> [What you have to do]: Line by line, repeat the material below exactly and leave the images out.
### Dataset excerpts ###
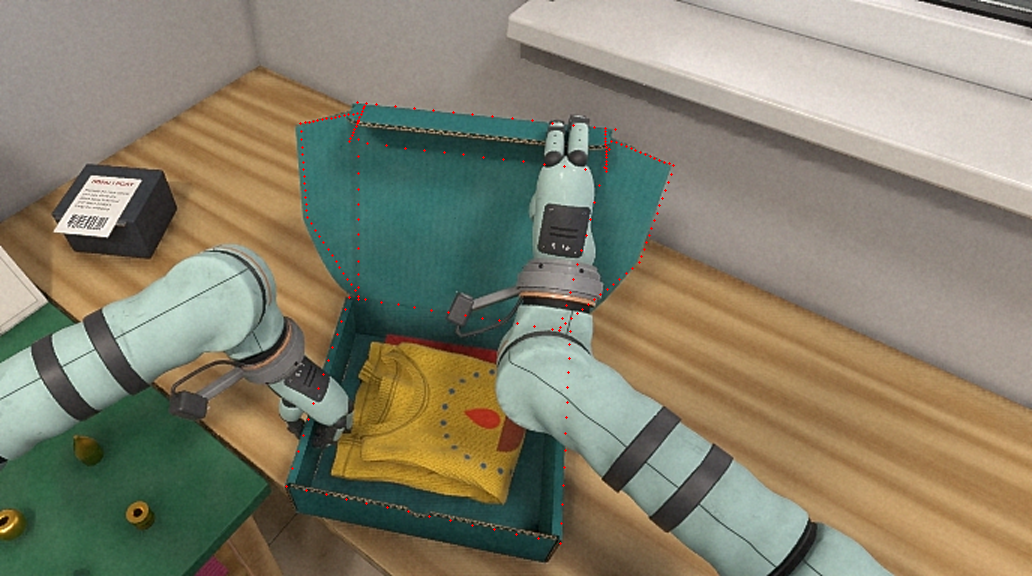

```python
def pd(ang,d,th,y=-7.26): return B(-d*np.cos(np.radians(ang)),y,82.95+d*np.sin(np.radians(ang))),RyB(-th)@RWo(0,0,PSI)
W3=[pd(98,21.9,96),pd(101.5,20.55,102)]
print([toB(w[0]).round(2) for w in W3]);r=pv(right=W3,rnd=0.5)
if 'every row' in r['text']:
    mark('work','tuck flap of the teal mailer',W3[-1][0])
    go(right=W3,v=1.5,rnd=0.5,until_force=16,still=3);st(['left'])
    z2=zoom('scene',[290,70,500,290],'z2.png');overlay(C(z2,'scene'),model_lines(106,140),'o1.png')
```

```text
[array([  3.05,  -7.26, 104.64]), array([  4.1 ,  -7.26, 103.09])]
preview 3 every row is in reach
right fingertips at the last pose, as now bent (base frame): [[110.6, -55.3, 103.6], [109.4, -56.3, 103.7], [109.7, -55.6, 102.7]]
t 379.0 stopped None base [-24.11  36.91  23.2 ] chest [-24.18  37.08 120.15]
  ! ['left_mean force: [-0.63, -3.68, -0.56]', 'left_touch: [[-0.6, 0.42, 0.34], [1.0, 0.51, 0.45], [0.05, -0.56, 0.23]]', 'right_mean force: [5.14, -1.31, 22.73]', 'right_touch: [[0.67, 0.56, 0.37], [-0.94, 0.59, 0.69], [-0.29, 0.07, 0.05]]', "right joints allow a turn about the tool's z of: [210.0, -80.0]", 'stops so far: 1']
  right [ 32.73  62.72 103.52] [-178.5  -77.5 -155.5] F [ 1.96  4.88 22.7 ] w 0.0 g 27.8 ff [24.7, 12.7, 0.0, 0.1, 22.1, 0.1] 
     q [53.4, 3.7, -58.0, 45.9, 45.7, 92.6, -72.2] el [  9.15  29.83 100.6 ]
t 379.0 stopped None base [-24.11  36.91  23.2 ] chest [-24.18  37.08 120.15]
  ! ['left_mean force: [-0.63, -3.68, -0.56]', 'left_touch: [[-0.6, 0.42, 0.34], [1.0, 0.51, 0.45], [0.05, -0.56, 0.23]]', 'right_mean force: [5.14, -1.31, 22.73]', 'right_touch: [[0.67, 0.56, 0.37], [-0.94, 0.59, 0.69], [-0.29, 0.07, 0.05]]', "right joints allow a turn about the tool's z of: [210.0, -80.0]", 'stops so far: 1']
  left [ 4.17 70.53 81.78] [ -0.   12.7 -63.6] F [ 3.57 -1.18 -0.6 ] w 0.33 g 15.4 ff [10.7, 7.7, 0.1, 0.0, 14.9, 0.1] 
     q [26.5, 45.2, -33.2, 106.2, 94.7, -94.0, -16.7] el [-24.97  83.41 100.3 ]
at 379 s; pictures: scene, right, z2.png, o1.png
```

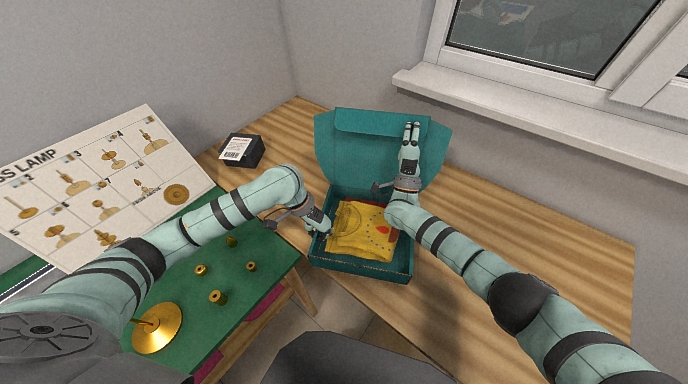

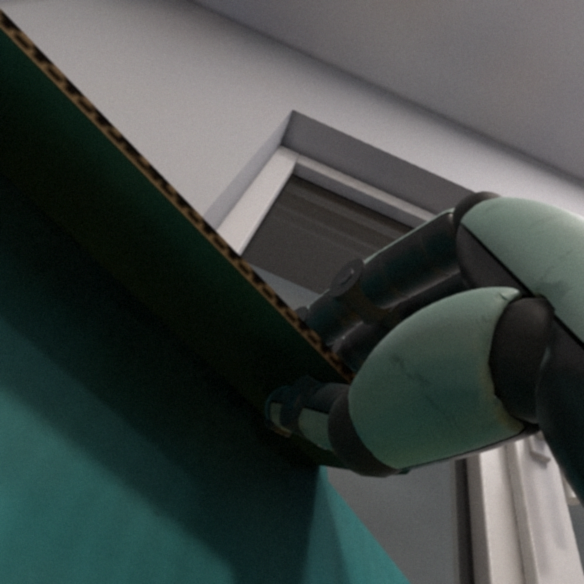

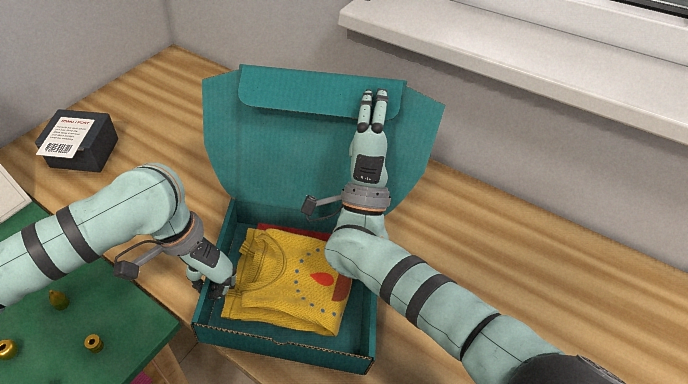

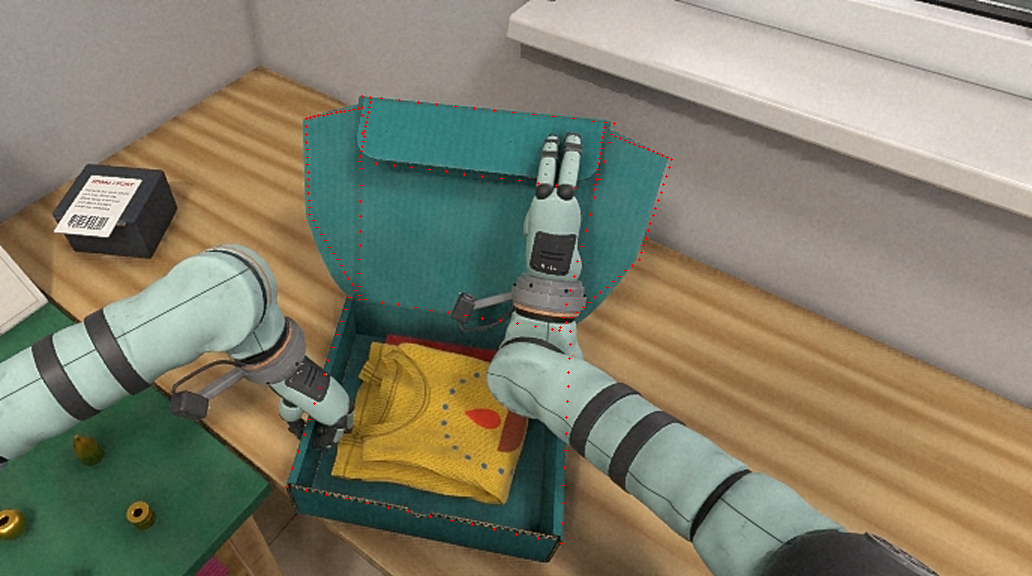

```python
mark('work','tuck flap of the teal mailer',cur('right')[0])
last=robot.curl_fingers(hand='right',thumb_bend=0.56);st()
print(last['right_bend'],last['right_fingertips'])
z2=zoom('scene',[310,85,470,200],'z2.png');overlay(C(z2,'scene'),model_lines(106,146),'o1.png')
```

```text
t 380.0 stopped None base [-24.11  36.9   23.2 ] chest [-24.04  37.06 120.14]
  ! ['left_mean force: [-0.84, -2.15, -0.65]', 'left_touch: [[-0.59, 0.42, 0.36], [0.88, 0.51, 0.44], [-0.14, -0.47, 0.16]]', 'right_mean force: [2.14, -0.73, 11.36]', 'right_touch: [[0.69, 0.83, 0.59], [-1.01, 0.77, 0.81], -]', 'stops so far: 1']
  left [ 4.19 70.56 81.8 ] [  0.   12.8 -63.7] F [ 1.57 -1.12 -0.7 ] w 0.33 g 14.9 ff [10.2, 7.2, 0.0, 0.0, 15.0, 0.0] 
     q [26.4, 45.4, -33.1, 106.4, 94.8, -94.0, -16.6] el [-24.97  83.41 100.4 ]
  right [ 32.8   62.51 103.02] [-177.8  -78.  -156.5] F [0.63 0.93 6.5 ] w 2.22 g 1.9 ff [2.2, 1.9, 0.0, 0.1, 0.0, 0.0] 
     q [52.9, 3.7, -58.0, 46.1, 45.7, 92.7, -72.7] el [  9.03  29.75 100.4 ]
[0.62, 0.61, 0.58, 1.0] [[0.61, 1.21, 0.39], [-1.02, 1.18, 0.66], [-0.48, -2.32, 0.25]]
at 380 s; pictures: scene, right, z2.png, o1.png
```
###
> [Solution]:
```python
def pd(ang,d,th,y=-7.26): return B(-d*np.cos(np.radians(ang)),y,82.95+d*np.sin(np.radians(ang))),RyB(-th)@RWo(0,0,PSI)
W3=[pd(98,21.9,96),pd(101.5,20.55,102)]
print([toB(w[0]).round(2) for w in W3]);r=pv(right=W3,rnd=0.5)
if 'every row' in r['text']:
    mark('work','tuck flap of the teal mailer',W3[-1][0])
    go(right=W3,v=1.5,rnd=0.5,until_force=16,still=3);st(['left'])
    z2=zoom('scene',[290,70,500,290],'z2.png');overlay(C(z2,'scene'),model_lines(106,140),'o1.png')
```

```text
[array([  3.05,  -7.26, 104.64]), array([  4.1 ,  -7.26, 103.09])]
preview 3 every row is in reach
right fingertips at the last pose, as now bent (base frame): [[110.6, -55.3, 103.6], [109.4, -56.3, 103.7], [109.7, -55.6, 102.7]]
t 379.0 stopped None base [-24.11  36.91  23.2 ] chest [-24.18  37.08 120.15]
  ! ['left_mean force: [-0.63, -3.68, -0.56]', 'left_touch: [[-0.6, 0.42, 0.34], [1.0, 0.51, 0.45], [0.05, -0.56, 0.23]]', 'right_mean force: [5.14, -1.31, 22.73]', 'right_touch: [[0.67, 0.56, 0.37], [-0.94, 0.59, 0.69], [-0.29, 0.07, 0.05]]', "right joints allow a turn about the tool's z of: [210.0, -80.0]", 'stops so far: 1']
  right [ 32.73  62.72 103.52] [-178.5  -77.5 -155.5] F [ 1.96  4.88 22.7 ] w 0.0 g 27.8 ff [24.7, 12.7, 0.0, 0.1, 22.1, 0.1] 
     q [53.4, 3.7, -58.0, 45.9, 45.7, 92.6, -72.2] el [  9.15  29.83 100.6 ]
t 379.0 stopped None base [-24.11  36.91  23.2 ] chest [-24.18  37.08 120.15]
  ! ['left_mean force: [-0.63, -3.68, -0.56]', 'left_touch: [[-0.6, 0.42, 0.34], [1.0, 0.51, 0.45], [0.05, -0.56, 0.23]]', 'right_mean force: [5.14, -1.31, 22.73]', 'right_touch: [[0.67, 0.56, 0.37], [-0.94, 0.59, 0.69], [-0.29, 0.07, 0.05]]', "right joints allow a turn about the tool's z of: [210.0, -80.0]", 'stops so far: 1']
  left [ 4.17 70.53 81.78] [ -0.   12.7 -63.6] F [ 3.57 -1.18 -0.6 ] w 0.33 g 15.4 ff [10.7, 7.7, 0.1, 0.0, 14.9, 0.1] 
     q [26.5, 45.2, -33.2, 106.2, 94.7, -94.0, -16.7] el [-24.97  83.41 100.3 ]
at 379 s; pictures: scene, right, z2.png, o1.png
```





```python
mark('work','tuck flap of the teal mailer',cur('right')[0])
last=robot.curl_fingers(hand='right',thumb_bend=0.56);st()
print(last['right_bend'],last['right_fingertips'])
z2=zoom('scene',[310,85,470,200],'z2.png');overlay(C(z2,'scene'),model_lines(106,146),'o1.png')
```

```text
t 380.0 stopped None base [-24.11  36.9   23.2 ] chest [-24.04  37.06 120.14]
  ! ['left_mean force: [-0.84, -2.15, -0.65]', 'left_touch: [[-0.59, 0.42, 0.36], [0.88, 0.51, 0.44], [-0.14, -0.47, 0.16]]', 'right_mean force: [2.14, -0.73, 11.36]', 'right_touch: [[0.69, 0.83, 0.59], [-1.01, 0.77, 0.81], -]', 'stops so far: 1']
  left [ 4.19 70.56 81.8 ] [  0.   12.8 -63.7] F [ 1.57 -1.12 -0.7 ] w 0.33 g 14.9 ff [10.2, 7.2, 0.0, 0.0, 15.0, 0.0] 
     q [26.4, 45.4, -33.1, 106.4, 94.8, -94.0, -16.6] el [-24.97  83.41 100.4 ]
  right [ 32.8   62.51 103.02] [-177.8  -78.  -156.5] F [0.63 0.93 6.5 ] w 2.22 g 1.9 ff [2.2, 1.9, 0.0, 0.1, 0.0, 0.0] 
     q [52.9, 3.7, -58.0, 46.1, 45.7, 92.7, -72.7] el [  9.03  29.75 100.4 ]
[0.62, 0.61, 0.58, 1.0] [[0.61, 1.21, 0.39], [-1.02, 1.18, 0.66], [-0.48, -2.32, 0.25]]
at 380 s; pictures: scene, right, z2.png, o1.png
```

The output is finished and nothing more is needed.